Un homme était assis trois rangs derrière Shengmei. Elle le fixait, essayant de deviner qui il était, mais la pénombre l'empêchait de distinguer son visage. L'homme sembla remarquer son regard et se tourna vers elle. Un peu gênée, Shengmei détourna rapidement les yeux. Un immense schéma de la structure cellulaire s'affichait sur l'écran.

« Voici un schéma simplifié d'une cellule humaine », expliqua le professeur Ishihara en pointant un laser rouge. « Le noyau se trouve au centre et contient les chromosomes ainsi qu'une grande quantité d'informations génétiques. La structure ovale est la mitochondrie. Comme le montre le schéma, elle possède une membrane externe et une membrane interne, cette dernière étant repliée. Je pense que tout le monde connaît ce schéma, car vous l'avez probablement étudié au collège. Les manuels scolaires représentent les mitochondries comme des cellules ovales, mais en réalité, elles sont bien différentes. Vous avez sans doute du mal à imaginer leur forme réelle. Passons à la diapositive suivante. »

Le tableau changea d'image. À ce moment, les personnes présentes laissèrent échapper un léger soupir de surprise.

«Voici à quoi ressemblent réellement les mitochondries.»

L'image de la cellule remplissait tout l'écran. De faibles contours en forme de losange se détachaient sur un fond d'un noir absolu, au sein desquels d'innombrables filaments rétractés étaient teintés de vert. En y regardant de plus près, on constatait qu'ils pointaient tous régulièrement vers le haut, comme sur le point d'onduler à l'unisson. Au centre de la cellule, là où se trouvait sans doute le noyau, se dessinait une protubérance sombre. Shengmei reconnut alors l'aspect des mitochondries dans une cellule vivante, colorées par une technique quelconque, au microscope. Une seule cellule contenait des dizaines, voire des centaines, de ces mitochondries. Leur forme magnifique était plus belle encore que les plis du velours. Les impressions que Shengmei avait des mitochondries s'évanouirent aussitôt.

"cogner".

Mon cœur s'est remis à réagir.

"cogner".

C'est arrivé de nouveau.

Voilà. Saint-Mei l'a découvert.

La réaction du cœur est due à cela ; le cœur est anormalement excité par les mitochondries.

Mais pourquoi cela ?

Les yeux de Saint-Mei étaient rivés sur l'écran. Son cœur, battant la chamade, lui coupait le souffle. Pourtant, elle restait immobile, les yeux rivés sur l'immense image des mitochondries, oubliant même son réflexe habituel de porter la main à sa poitrine.

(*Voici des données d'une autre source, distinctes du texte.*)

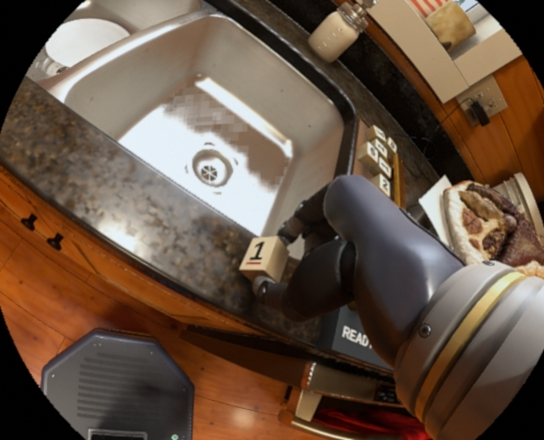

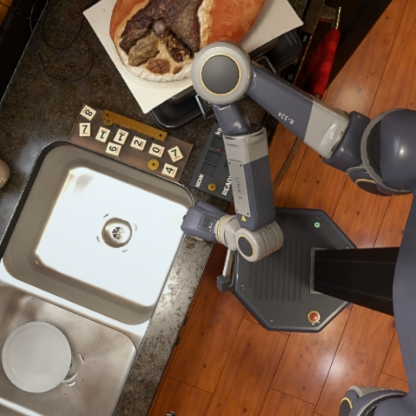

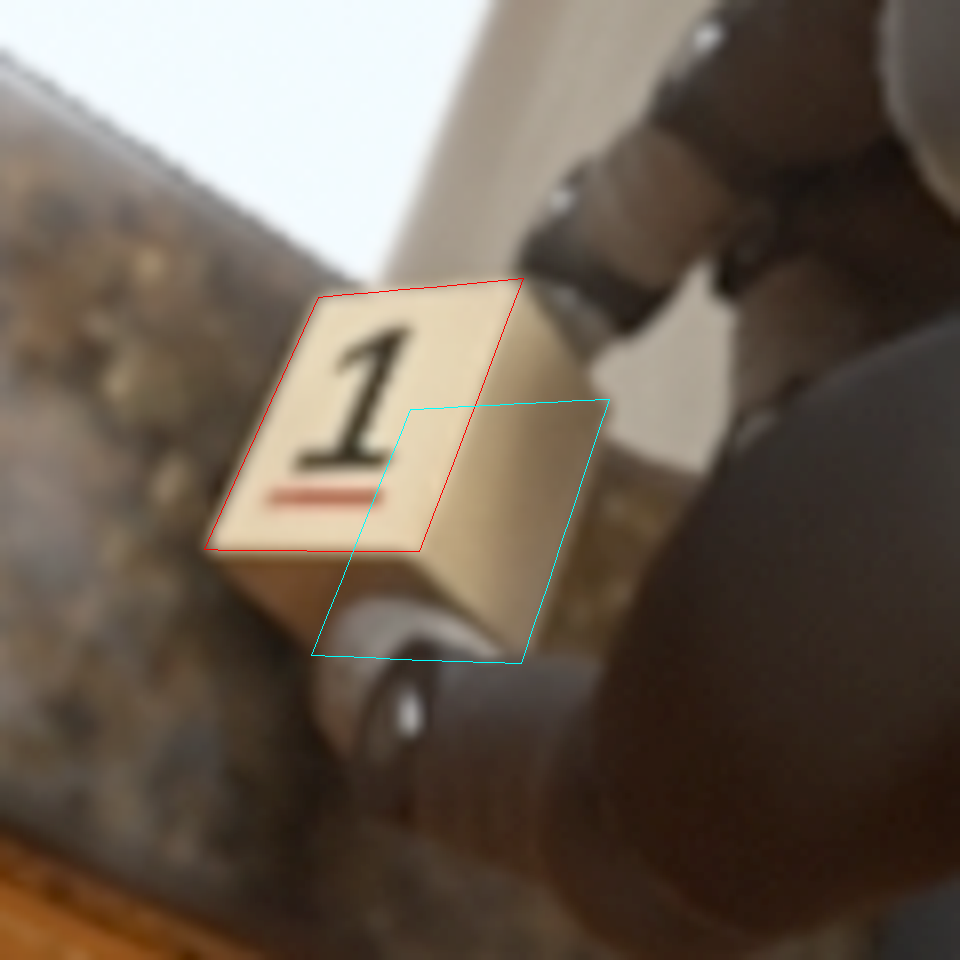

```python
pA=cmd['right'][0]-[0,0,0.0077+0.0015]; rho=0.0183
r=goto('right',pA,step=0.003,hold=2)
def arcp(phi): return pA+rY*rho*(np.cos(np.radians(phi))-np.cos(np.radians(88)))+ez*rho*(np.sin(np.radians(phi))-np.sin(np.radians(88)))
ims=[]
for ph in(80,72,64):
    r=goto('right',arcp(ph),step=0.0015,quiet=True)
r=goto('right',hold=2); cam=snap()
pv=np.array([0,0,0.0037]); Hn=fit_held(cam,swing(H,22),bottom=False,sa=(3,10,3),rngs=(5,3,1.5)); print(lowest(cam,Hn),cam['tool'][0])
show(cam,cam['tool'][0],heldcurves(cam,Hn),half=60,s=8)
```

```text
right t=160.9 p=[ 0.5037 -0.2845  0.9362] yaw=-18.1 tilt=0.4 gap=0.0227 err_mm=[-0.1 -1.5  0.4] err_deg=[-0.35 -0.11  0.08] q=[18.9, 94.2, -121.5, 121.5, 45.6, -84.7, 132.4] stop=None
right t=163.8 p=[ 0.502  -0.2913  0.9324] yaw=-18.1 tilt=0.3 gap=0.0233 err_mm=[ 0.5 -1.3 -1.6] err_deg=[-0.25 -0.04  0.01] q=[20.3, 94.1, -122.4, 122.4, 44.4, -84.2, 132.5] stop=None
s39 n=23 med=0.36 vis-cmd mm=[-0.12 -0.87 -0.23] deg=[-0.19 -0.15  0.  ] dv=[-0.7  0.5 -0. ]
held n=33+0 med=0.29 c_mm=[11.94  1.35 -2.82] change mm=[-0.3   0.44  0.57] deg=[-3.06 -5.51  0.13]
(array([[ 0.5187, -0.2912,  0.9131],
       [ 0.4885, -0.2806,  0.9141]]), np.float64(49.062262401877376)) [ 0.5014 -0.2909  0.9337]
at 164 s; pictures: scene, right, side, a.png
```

L'écran afficha l'image suivante, révélant de nombreuses photos de mitochondries colorées. Teintes en bleu et en vert, les mitochondries présentaient des formes variées

: certaines gonflées, d'autres tordues, d'autres encore fusionnées, d'autres enfin déchirées en fragments – une multitude de formes. Shengmei était fascinée par l'allure de ces mitochondries. En observant ces mitochondries sinueuses, si semblables à Escherichia coli, Shengmei comprit enfin pourquoi on les qualifiait de parasites.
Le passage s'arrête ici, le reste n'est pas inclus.